Chapter 2: The Palace Without Her
“Seal the doors,” Kael shouted.
No one moved fast enough.
Nobles scrambled from their seats. A glass mask hit the marble and broke. Somewhere above us, the moon glass cracked with a sound like ice under a boot.
Kael reached for me.
I stepped back.
“Do not touch us.”
His hand stopped in the air.
“Elara, you made your point.”
“My point?”
Rowan shook against my side. I wrapped him in my cloak.
“You still think this is about you.”
Seraphine was crying near the moonwell. Two handmaidens held her upright.
“Kael,” she said, “make it stop. I can hear the wards.”
The High Seer’s face had gone gray.
“Your Highness,” she said, “the eastern anchor is failing.”
“Restore it.”
“I cannot.”
“You are High Seer.”
“And Lady Elara was the bonded moon-shield of this palace.”
The words landed hard.
Kael stared at her.
“What did you say?”
I laughed once. It sounded ugly.
“You didn’t know?”
The High Seer lowered her eyes.
Kael turned on me. “You never told me.”
“You never asked why the wards steadied after I married you. You never asked where I went every new moon. You never asked why your campaign maps stopped being wrong.”
Seraphine looked down.
Kael opened his mouth. Closed it.
Rowan tugged my sleeve. “Mother, I want to go.”
That was the only command I cared about.
“Yes,” I said. “We’re going.”
Kael moved. “Elara.”
The guards crossed their spears at the western doors.
I looked at them. “Move.”
One swallowed. “My lady, the prince ordered the hall sealed.”
I lifted my bleeding hand.
“Under old law, a severed consort may leave before moonset with her child, personal effects, and any dependent not acknowledged by the royal line.”
The High Seer closed her eyes.
Kael said, “He is my son.”
“Then name his favorite story.”
Silence.
The court watched.
“His favorite breakfast,” I said.
“Elara.”
“The name of the stuffed hare he sleeps with.”
Rowan pressed into my side.
Kael’s jaw worked. “I have been busy keeping this kingdom alive.”
“No,” the High Seer said quietly. “She has.”
That silence was worse.
Seraphine whispered, “Kael, please. I’m getting worse.”
He looked at her.
Of course he did.
I walked past him.
One guard lowered his spear.
Then another.
Kael caught my wrist in the doorway. The bond was gone, but his skin still knew mine. Once, that touch would have ruined me.
Now it only made me tired.
“You’re angry,” he said. “Take one night.”
“We took seven years.”
“Where will you go?”
“Away.”
“With what name? What escort? What money?”
I looked at his hand until he let go.
“With my son.”
In the nursery, I packed badly. Rowan’s spell slate. Two shirts. His cloud-hare. The tin of sugared violets he saved for good days.

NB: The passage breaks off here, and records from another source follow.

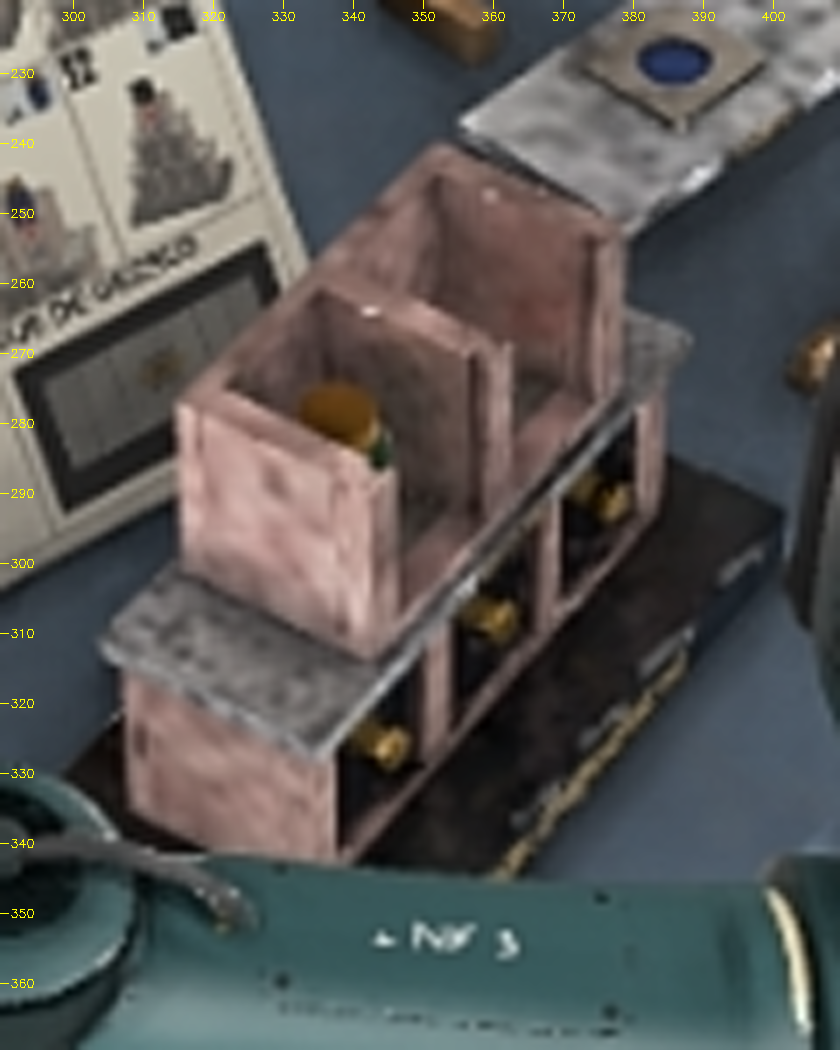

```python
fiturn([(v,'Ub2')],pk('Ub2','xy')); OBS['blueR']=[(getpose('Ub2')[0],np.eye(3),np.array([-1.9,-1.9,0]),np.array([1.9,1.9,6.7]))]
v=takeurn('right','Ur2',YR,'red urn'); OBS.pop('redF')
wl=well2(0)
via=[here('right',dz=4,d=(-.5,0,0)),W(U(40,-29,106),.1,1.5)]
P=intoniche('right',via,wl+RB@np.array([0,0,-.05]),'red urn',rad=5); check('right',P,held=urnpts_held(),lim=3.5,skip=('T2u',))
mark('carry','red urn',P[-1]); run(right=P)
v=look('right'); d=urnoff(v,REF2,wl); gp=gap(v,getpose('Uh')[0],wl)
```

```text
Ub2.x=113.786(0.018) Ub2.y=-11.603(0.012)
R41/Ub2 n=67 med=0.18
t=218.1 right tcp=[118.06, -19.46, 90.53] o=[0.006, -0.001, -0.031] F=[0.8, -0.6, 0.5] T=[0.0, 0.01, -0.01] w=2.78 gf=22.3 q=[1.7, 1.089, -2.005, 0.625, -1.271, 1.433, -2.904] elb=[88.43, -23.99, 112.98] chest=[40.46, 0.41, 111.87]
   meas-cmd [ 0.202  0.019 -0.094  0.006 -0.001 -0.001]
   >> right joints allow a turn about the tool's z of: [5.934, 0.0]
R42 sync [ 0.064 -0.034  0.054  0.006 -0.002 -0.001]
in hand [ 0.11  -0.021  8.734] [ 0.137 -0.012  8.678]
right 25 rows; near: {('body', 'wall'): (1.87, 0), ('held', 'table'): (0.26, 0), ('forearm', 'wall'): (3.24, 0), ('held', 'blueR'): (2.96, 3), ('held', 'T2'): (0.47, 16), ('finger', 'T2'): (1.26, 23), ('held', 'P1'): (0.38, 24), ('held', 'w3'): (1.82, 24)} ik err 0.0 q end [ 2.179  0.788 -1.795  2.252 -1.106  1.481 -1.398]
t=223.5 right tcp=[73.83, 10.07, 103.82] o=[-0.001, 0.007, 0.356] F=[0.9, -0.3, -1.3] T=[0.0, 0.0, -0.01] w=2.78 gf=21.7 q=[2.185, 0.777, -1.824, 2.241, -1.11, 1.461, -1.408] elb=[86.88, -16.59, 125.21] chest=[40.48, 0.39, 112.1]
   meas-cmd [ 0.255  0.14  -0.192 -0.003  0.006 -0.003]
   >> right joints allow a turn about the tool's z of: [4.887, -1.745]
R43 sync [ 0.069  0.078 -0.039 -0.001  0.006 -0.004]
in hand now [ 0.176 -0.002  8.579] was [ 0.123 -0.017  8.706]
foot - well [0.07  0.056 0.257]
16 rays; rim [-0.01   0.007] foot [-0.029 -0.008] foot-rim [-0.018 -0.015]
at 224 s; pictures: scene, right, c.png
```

He sat on the rug, watching.
“Did I ruin it?” he asked.
I stopped.
“No.”
“My wings were wrong.”
“Your wings were beautiful.”
“Father looked angry.”
“Your father is often angry at things he doesn’t understand.”
He thought about that.
“Will he come after us?”
I tied the bag shut.
“If he does, he’ll have to learn how to ask.”
A knock came.
I pulled Rowan behind me. “Who is it?”
The High Seer’s voice answered, low and urgent.
“Open, child. I brought the old gate key.”
Morwen stood outside with a black iron key in one hand.
“Why are you helping me?” I asked.
She looked at Rowan’s silver-black wings.
“Because I served his grandmother,” she said. “And because if you stay, they will use him next.”
A crash shook the palace.
Far below, something ancient split open.
Morwen shoved the key into my hand.
“Run before the prince understands what he lost.”